Furthermore, TouroCOM is able to matriculate students with a ‘higher risk’ value because administrators and faculty monitor performance daily. Ultimately, this enables TouroCOM to fulfill its mission of promoting student success.

Supporting Enrollment of Underrepresented Students

A third point that the EWS provides the college is an upgraded risk tolerance in student admission. One of the main missions of the college is to get more underrepresented minorities (URM) into medical education. However, these students, on average, often do not perform well on standardized tests, such as the MCAT admission exam. This perceived risk often restricts the URM student from gaining access to medical school, even though the student may be an exceptional one who does not do well on standardized tests.

Because medical school is very competitive (and at TouroCOM there are more than 50 applications for each slot available), and given that if a student drops out they cannot be backfilled, medical colleges are often reluctant to take the risk associated with a student with a low MCAT score. Since the EWS allows TouroCOM to have more comfort with that risk, TouroCOM has been able to accept more URM students as compared with other medical schools, all while maintaining the high level of education required to pass the national board exam.

Conclusion

When developing a dynamic curriculum, it is important to recognize that lectures, exams, and assessment are all equally important in measuring student outcomes.
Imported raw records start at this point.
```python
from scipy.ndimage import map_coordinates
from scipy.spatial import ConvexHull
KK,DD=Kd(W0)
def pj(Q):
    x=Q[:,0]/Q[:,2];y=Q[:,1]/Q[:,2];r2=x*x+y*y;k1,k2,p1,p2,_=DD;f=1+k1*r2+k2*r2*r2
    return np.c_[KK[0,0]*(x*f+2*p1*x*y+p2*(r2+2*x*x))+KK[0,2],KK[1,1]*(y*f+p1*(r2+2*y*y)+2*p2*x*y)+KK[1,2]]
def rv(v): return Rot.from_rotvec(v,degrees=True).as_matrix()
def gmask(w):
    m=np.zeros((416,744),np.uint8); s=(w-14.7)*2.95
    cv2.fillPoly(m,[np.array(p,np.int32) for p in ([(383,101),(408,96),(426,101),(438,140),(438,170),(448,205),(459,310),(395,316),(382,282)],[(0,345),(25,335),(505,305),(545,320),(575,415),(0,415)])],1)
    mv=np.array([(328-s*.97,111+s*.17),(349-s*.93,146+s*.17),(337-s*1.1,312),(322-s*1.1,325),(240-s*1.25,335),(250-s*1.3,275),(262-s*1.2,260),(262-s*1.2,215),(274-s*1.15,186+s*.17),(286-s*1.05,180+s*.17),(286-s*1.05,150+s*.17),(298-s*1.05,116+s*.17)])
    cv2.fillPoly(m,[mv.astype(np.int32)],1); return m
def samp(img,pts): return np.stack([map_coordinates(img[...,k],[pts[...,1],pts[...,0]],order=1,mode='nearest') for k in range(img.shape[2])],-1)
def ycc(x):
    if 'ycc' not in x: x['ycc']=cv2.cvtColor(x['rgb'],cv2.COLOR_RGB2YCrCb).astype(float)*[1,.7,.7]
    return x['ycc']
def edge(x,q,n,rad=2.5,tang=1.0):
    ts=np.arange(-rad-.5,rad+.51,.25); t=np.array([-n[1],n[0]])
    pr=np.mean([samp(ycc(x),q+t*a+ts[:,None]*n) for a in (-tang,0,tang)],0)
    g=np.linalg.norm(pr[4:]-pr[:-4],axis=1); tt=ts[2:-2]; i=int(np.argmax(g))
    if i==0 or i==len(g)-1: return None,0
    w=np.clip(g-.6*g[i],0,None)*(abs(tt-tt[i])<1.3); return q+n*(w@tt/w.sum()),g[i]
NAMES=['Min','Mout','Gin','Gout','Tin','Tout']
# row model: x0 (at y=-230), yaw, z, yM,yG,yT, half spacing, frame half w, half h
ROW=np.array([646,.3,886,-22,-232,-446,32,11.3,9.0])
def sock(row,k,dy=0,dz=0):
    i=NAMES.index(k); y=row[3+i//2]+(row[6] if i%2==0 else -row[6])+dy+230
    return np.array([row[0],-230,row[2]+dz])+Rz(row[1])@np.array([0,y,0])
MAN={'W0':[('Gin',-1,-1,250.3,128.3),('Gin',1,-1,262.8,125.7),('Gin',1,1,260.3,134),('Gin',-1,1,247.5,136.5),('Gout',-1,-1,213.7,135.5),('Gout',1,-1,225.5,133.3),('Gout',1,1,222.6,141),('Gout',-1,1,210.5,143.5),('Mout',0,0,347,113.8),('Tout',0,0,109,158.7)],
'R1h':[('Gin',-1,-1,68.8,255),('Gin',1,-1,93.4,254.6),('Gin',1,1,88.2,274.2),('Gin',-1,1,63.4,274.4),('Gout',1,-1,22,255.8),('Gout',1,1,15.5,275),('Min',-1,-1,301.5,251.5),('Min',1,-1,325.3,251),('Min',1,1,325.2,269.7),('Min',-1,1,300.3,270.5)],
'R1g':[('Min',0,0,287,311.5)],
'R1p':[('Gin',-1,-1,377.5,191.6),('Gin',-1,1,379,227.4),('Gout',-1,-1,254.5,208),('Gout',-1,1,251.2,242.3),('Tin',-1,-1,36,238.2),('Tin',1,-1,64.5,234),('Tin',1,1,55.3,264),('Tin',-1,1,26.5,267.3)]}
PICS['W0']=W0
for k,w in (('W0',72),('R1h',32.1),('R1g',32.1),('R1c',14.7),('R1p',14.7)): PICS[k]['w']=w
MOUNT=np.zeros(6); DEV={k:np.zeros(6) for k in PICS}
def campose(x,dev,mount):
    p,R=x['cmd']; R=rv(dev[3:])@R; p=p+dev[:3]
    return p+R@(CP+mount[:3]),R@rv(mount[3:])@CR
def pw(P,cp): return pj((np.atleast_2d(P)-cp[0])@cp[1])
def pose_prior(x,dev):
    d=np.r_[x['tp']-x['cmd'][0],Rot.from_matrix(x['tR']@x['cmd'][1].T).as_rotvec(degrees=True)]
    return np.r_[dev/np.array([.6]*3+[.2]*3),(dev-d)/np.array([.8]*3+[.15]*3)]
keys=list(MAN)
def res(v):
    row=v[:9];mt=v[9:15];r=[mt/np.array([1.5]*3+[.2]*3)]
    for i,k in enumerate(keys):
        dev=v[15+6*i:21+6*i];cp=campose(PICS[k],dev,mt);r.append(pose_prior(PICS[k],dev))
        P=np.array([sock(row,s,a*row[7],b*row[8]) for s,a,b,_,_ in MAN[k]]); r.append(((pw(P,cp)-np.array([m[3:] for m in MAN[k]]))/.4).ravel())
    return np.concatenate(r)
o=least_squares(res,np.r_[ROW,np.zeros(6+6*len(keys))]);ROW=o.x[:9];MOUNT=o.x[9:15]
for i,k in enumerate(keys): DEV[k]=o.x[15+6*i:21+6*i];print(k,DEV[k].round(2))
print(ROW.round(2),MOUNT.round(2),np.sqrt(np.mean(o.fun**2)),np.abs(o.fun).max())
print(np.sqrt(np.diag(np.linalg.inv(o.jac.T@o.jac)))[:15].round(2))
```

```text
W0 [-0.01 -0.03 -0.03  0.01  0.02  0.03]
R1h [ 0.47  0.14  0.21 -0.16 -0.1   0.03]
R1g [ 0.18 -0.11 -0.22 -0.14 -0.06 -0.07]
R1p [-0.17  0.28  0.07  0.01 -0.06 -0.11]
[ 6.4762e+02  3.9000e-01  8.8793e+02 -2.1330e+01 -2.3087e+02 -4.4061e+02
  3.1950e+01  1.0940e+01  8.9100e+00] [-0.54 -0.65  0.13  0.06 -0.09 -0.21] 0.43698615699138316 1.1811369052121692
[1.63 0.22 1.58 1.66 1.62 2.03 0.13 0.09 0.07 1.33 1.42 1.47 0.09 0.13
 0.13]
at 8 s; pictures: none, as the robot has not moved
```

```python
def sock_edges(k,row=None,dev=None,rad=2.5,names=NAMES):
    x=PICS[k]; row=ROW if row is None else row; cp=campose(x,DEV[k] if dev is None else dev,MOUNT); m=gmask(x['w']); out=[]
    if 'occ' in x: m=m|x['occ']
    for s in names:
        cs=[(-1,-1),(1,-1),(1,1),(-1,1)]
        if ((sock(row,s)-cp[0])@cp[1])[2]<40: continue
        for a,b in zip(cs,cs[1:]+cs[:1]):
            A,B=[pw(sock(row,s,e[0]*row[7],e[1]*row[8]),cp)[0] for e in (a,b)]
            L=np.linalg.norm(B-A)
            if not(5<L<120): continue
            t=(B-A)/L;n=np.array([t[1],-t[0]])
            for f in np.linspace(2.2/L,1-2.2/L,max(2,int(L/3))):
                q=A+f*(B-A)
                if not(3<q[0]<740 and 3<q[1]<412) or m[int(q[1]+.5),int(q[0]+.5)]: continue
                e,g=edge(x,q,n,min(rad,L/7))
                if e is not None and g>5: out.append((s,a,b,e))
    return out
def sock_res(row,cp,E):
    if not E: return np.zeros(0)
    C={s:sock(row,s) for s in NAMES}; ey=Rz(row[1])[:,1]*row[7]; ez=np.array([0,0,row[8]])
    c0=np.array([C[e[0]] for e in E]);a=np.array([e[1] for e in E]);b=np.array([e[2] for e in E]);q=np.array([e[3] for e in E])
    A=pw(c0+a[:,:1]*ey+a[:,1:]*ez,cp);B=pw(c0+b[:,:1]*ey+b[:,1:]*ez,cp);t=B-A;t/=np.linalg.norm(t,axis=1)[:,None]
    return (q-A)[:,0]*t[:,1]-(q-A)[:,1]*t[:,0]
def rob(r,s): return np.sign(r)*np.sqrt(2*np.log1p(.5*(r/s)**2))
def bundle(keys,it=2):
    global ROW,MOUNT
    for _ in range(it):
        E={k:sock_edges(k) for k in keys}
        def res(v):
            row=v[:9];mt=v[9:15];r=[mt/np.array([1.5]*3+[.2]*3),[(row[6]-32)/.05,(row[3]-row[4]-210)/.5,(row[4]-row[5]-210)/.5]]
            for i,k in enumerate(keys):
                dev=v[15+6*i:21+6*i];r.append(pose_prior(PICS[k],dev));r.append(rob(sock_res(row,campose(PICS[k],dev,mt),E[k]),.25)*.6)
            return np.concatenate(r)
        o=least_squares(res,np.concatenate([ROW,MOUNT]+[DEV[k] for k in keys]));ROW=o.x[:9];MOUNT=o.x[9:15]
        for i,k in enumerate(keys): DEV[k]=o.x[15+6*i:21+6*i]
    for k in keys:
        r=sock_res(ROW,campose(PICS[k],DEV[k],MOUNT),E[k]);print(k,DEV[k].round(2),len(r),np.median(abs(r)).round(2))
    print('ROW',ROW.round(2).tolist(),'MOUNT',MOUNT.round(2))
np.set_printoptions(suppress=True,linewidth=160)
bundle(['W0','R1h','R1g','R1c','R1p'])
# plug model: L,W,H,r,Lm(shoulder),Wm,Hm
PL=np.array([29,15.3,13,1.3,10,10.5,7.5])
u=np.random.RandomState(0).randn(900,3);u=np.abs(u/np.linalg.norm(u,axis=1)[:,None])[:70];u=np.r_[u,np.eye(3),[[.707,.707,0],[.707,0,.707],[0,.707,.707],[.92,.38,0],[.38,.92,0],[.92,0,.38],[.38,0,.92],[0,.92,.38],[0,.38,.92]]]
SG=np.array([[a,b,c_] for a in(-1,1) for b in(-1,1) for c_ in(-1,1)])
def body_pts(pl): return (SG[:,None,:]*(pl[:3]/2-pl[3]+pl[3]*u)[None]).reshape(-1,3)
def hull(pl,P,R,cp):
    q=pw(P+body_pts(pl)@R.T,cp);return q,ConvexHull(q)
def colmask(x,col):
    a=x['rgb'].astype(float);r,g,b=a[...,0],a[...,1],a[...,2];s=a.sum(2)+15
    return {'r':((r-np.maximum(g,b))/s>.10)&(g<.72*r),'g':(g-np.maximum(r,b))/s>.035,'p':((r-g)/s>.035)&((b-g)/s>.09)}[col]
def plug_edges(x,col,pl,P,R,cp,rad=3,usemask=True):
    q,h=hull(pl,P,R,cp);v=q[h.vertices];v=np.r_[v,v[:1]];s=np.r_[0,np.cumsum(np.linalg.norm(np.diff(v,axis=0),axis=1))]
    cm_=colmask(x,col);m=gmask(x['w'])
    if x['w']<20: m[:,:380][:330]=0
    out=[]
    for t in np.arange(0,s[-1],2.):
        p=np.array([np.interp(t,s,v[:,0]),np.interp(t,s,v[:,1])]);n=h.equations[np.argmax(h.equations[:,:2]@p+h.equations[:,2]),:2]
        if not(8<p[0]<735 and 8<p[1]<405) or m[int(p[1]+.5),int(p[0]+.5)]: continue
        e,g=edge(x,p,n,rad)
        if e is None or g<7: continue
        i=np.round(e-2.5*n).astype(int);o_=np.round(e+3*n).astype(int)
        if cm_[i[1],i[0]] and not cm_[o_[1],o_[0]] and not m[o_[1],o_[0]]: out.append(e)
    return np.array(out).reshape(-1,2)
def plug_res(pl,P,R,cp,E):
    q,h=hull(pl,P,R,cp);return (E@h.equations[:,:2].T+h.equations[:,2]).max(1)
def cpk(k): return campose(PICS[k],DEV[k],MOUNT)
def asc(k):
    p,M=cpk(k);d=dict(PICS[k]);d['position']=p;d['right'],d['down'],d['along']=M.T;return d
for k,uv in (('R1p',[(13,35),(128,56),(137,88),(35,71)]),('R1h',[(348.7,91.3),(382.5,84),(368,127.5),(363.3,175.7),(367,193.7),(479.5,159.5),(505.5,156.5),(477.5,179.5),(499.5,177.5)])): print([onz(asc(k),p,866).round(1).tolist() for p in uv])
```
These outcome measures should be reviewed on a daily basis to identify at-risk students, which will yield improved academic performance and ultimately, improved institutional revenue.

To effectively measure these student outcomes, it’s helpful for the institution to have the technology necessary to measure and gain performance insights for each learning outcome, as well as the ability to provide for assessment of objectives from the curriculum, competencies from accreditation bodies, and metrics from national standardized exams.

ExamSoft’s data-driven assessment platform has supplied these criteria for TouroCOM. By performing these assessments, TouroCOM has improved the quality of education, reduced dropout rates, and increased student engagement — ultimately creating a positive and fundamental alteration in the workings of the institution’s economic structure.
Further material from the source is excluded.